Nuclear Fusion 163 – Two New Initiatives Promoting Nuclear Fusion Power Announced in Canada and the U.S.

     Two new North American initiatives dedicated to accelerating the deployment of technologies for fusion power generation have been announced. In Canada, Bruce Power, General Fusion, and the Nuclear Innovation Institute (NII) will collaborate to evaluate potential deployment of a fusion power plant in Ontario. In the U.S., scientists at the Princeton Plasma Physics Laboratory (PPPL) are teaming up with Renaissance Fusion America (RFA). They are participating in a U.S. program to speed the development of nuclear fusion energy.
     Yesterday, Bruce Power, General Fusion and the NII announced that they have entered into a Memorandum of Understanding (MOU) to collaborate on accelerating the delivery of clear fusion power in Canada. The collaborators said that they will build on existing clear energy technologies, skills, and expertise in the Clear Energy Frontier region of Ontario to develop a “go forward”. They will also lead stakeholders and public outreach activities to raise awareness of the “transformative potential” of fusion energy for powering Canadian homes, businesses, and industry.
     General Fusion is a private company which intends to build a commercial fusion power plant based on Magnetized Target Fusion (MFT) technology which involves injecting hydrogen plasma into a liquid metal sphere, where it is compressed and heated to produce nuclear fusion. A Fusion Demonstration Plant at the Culham Campus near Oxford in the UK is scheduled to go into operation by 2025. The company says that it intends to bring clean fusion energy to the world’s energy systems by the early 2030s.
     Christofer Mowry is the CEO of General Fusion. He describes the MOU as a “landmark”. It provides a framework under which Canada’s energy leaders can benefit from each other’s technology innovations and expertise to lead the way in adopting fusion power in Ontario and across Canada. He said, “We look forward to advancing this partnership to help meet Canada’s climate targets and the increasing electricity needs of Canadians.”
     Encouraging innovation in new energy technologies including fusion is one of the five pillars in Bruce Power’s NZ-2050 strategy to contribute to a net zero Canada while growing the economy and supporting innovation. The MOU is said to represent one way in which the company is looking to advance new clear energy technologies.

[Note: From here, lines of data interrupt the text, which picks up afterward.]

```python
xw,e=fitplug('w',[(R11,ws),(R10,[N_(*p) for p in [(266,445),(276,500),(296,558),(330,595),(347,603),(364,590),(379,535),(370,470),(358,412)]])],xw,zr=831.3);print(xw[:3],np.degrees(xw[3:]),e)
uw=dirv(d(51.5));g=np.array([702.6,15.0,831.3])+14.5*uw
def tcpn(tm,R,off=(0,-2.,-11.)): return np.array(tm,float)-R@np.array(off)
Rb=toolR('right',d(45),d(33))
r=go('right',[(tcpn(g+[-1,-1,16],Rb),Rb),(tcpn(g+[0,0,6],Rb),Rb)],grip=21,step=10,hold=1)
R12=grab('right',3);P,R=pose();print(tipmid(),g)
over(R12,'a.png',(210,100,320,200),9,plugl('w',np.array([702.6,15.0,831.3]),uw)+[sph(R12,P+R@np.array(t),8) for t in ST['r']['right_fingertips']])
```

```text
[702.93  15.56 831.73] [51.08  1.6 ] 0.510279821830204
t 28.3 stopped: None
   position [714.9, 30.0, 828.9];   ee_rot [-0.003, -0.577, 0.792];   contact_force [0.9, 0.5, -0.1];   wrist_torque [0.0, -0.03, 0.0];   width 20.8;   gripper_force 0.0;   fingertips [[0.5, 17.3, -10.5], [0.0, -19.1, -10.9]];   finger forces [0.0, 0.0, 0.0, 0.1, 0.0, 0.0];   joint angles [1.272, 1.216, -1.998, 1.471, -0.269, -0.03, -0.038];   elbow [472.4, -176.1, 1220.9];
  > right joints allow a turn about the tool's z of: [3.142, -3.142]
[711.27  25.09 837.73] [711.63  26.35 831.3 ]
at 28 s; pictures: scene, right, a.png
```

      Mike Rencheck is the President and CEO of Bruce Power. He said, “In order to achieve a net-zero future here in Ontario, and Canada, we need to continue expanding the clean electricity production of our existing facilities and will need innovation as part of the future. Our partnership will explore these innovations and leverage the established capability in this region as a home to new technologies that will contribute to a carbon-free future.”
    Renaissance Fusion is based in Grenoble, France. They intend to generate fusion energy from stellarator-based devices in the next thirteen years. A new public-private partnership between the company’s U.S. affiliate RFA and three scientists at the PPPL aims to further stimulate the development of the technology by generating an open-source dataset of stellarator configurations that scientists around the globe can utilize to train their own models and advance artificial intelligence research in stellarators.
      Stellarators are devices for the magnetic confinement of fusion plasmas. Unlike the popular tokamaks in many laboratories, the stellarators have no toroidal plasma current. This means that they offer increased plasma stability compared to tokamaks. Because stellarators can more easily control and monitor the burning plasma, stellarators have an intrinsic potential for steady-state continuous operation. This makes stellarators potentially easier to operate than tokamaks. However, their greater complexity makes them more difficult and expensive to design and build than tokamaks.
     Developing machine-learning software to speed up predictions of the loss of alpha particles from fusion reactions should allow designers to quickly enhance the shape of stellarator magnetic fields to improve particle confinement.
      The year-long collaboration is sponsored by the U.S. Department of Energy’s (DoE) Innovation Network for Fusion Energy (INFUSE) program which was launched in 2015 to accelerate fusion energy development involving the expertise and unique resources available at DoE laboratories and universities.